Having explored the way that politics and technology might share this new nuclear age, Panda takes readers on a world tour of present and future nuclear hotspots. Most of these will be familiar to readers – Iran, the Korean peninsula, South Asia – but Panda’s treatment of them manages to be both balanced and insightful. A particular cause for concern, over the next few years, will be Taiwan. In the past, Panda writes, war games looking at how a Chinese attempt to take Taiwan by force might play out tended either to ignore any nuclear option or to stop at the point where nuclear weapons were used (the ‘game’ was, at that point, well and truly over). Recently, this has been changing. China’s nuclear capabilities are growing rapidly and there are doubts about how much the United States would be prepared to risk in defending Taiwan.

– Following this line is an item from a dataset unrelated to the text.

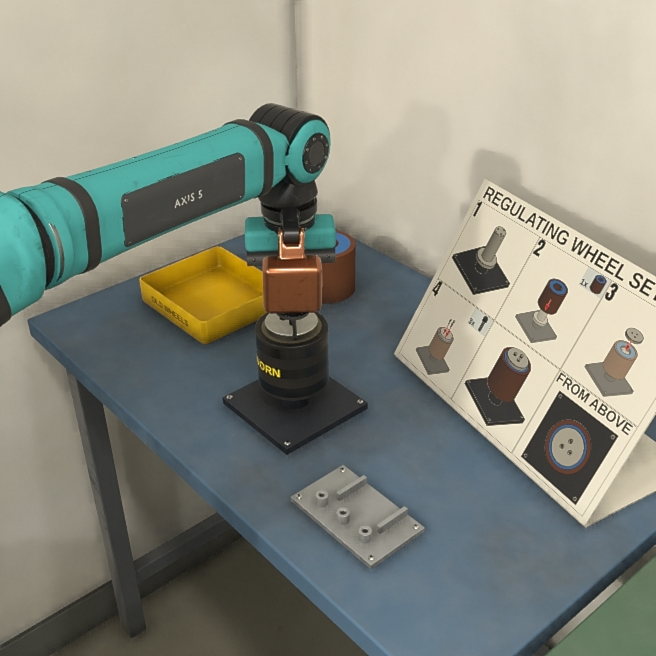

Panda quotes a Chinese military official stating things very bluntly to an American interlocutor: ‘You care a lot more about Los Angeles than Taipei.’

Alongside his analysis, Panda has a message to convey, with an important cautionary dimension: ‘Decades of nuclear non-use have bred complacency, overconfidence, and a tendency among far too many thinkers to dismiss the possibility of nuclear catastrophe.’ Added to this are suggestions for how risk in the new nuclear age might be managed, drawing on the lessons of the past. First, arms control. This is doubtless more complex than in the past, because of the number of players and the range of technologies involved, added to problems of trust: it is hard to see Putin or Xi allowing the US verification access to their arsenals (and vice versa). And yet, since this is in part a problem of public image for these leaders, private channels might profitably be developed, suggests Panda.  A second means of managing risk is the possession by all sides of a secure second-strike capability. Third, nuclear states can take into account the anxieties of their enemies – perhaps, writes Panda, by committing to refraining from interference in their nuclear command and control systems. This would render less likely the ‘use them or lose them’ scenario on the Korean peninsula.

As so often in international affairs, one has to hope that somewhere beyond the colourful, often nakedly aggressive rhetoric deployed by political leaders the world over, wise and well-informed people are at work thinking about risk and how to manage it. One of the joys of Panda’s book is that he has access to some of these people, and is able to share with us their thinking. He steers clear of making predictions, but towards the end of the book he does share with us what some analysts regard as being a possible future scenario. Might our generation, they wonder, one day face a ‘modern Cuban Missile Crisis’ – and might it be what saves us? Having stood together on the precipice and taken a good look down, we may recall with fresh feeling and resolve the Reagan-Gorbachev statement from back in 1985: ‘A nuclear war cannot be won and must never be fought.’